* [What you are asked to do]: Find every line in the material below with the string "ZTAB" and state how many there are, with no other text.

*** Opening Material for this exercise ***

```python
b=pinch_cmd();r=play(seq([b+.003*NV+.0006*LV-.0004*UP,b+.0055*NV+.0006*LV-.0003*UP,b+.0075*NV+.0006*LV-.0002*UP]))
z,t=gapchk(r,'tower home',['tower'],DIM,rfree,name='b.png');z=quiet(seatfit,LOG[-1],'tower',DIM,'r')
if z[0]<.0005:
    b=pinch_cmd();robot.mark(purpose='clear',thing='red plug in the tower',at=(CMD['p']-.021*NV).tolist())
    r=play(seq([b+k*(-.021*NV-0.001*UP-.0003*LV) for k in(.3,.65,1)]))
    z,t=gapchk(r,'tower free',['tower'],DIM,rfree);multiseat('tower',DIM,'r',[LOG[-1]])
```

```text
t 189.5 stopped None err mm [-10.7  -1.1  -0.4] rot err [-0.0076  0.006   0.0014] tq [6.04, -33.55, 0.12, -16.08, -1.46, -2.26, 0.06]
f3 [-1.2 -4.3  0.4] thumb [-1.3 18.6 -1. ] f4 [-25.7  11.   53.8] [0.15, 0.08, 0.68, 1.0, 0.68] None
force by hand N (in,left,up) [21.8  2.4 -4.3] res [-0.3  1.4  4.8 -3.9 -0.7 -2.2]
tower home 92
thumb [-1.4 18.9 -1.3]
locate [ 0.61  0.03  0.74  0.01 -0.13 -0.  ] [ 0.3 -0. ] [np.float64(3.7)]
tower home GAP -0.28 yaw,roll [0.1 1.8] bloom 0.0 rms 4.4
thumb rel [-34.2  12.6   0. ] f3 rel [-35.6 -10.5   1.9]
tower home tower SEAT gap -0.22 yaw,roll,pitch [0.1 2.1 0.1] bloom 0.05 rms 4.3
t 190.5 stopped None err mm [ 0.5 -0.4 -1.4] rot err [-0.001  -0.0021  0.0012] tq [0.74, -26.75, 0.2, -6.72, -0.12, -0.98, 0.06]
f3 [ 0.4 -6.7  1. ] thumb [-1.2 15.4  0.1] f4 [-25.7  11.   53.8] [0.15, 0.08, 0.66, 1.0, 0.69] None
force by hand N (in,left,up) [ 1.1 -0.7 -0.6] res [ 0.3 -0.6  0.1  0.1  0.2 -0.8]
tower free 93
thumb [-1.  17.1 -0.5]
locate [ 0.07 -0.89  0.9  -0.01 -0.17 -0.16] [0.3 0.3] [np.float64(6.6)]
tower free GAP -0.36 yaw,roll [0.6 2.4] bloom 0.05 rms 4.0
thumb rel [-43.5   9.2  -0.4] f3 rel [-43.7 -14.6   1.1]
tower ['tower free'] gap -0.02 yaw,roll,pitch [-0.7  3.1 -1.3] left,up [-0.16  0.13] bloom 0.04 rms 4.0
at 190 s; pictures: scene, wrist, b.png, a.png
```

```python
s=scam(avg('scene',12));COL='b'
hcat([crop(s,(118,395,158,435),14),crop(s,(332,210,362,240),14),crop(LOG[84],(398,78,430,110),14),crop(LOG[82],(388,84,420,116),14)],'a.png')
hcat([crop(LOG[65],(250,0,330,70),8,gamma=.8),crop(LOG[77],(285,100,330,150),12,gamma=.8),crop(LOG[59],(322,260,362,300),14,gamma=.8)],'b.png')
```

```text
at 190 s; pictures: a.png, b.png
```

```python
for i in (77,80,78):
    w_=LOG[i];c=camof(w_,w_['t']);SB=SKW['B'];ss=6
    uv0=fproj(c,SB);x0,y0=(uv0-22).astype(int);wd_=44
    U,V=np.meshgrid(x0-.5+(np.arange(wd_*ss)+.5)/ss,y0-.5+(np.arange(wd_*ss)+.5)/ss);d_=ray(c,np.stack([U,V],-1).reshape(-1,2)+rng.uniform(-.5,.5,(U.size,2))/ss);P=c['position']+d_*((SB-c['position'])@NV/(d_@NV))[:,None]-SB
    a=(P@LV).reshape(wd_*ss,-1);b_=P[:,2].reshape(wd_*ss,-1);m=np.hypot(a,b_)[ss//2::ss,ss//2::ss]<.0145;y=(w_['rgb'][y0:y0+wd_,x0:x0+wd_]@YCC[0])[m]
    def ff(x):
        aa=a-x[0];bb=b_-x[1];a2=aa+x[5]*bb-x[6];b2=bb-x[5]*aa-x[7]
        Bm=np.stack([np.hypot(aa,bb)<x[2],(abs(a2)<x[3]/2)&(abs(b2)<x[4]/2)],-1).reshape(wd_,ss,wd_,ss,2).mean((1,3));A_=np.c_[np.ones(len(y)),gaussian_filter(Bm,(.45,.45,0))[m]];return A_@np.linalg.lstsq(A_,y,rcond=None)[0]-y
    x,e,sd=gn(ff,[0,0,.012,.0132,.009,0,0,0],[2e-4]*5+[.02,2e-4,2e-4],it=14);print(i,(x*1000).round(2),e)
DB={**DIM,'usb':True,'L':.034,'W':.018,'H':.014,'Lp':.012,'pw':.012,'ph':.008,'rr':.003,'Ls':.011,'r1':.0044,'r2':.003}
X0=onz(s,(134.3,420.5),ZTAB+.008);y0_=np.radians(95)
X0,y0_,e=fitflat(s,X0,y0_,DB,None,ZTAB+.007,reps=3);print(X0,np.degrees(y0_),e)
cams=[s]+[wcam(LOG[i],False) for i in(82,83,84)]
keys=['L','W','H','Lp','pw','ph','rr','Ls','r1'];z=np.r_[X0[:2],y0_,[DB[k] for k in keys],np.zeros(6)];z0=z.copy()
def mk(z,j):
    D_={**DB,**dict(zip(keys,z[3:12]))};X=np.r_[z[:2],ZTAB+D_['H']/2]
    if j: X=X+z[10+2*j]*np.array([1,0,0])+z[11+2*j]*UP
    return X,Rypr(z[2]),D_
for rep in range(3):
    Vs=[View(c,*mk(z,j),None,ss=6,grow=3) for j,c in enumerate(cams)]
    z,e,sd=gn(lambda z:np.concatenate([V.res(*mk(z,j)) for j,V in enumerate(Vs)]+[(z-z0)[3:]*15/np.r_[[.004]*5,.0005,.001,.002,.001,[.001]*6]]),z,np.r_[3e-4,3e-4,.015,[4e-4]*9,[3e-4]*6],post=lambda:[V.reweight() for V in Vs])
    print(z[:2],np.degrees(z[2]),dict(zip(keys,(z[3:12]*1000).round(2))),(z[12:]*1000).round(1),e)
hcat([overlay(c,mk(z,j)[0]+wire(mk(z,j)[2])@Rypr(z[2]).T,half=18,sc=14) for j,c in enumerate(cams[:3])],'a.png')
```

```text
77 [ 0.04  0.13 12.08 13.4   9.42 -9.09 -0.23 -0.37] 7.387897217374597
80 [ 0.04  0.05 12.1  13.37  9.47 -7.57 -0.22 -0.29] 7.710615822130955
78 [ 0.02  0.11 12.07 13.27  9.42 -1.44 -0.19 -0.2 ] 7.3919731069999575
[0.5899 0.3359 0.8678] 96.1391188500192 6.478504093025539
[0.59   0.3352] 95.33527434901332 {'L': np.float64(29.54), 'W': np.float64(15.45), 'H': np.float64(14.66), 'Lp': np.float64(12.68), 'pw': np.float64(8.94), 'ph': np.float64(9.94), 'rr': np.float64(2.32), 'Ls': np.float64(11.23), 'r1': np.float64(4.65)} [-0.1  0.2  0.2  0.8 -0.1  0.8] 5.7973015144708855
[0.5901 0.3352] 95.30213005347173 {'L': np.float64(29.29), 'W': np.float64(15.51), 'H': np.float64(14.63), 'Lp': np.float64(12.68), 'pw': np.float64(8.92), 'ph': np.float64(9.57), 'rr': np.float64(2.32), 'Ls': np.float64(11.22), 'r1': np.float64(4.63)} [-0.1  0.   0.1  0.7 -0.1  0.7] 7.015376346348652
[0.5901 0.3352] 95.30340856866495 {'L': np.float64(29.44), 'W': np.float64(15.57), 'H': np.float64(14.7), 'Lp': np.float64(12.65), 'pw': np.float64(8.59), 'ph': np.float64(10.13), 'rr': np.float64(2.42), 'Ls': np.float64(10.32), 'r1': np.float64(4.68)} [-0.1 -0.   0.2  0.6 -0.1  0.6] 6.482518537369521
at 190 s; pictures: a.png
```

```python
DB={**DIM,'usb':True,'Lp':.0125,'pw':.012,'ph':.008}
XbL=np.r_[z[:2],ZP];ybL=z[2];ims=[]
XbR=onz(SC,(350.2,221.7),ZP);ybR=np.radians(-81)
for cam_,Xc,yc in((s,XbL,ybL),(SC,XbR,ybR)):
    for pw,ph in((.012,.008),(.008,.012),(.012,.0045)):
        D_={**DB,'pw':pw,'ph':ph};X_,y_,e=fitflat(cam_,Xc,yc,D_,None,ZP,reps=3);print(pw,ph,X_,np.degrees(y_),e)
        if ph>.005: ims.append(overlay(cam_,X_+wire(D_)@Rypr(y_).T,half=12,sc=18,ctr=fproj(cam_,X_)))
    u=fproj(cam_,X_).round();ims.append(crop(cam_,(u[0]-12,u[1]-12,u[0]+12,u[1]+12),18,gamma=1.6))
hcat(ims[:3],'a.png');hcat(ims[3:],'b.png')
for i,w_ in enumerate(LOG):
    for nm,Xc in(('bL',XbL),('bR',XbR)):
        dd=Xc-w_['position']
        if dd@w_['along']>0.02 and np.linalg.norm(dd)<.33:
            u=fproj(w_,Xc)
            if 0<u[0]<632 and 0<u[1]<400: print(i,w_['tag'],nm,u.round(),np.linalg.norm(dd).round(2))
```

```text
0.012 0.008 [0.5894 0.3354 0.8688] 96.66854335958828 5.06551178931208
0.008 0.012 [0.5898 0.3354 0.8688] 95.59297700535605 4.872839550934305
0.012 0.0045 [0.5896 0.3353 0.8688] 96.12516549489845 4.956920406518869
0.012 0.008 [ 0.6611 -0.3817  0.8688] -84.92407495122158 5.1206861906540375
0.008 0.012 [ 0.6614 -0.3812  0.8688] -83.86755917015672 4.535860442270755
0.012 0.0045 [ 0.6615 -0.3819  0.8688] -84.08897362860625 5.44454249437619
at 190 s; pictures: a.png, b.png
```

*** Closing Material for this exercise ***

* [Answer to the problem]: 3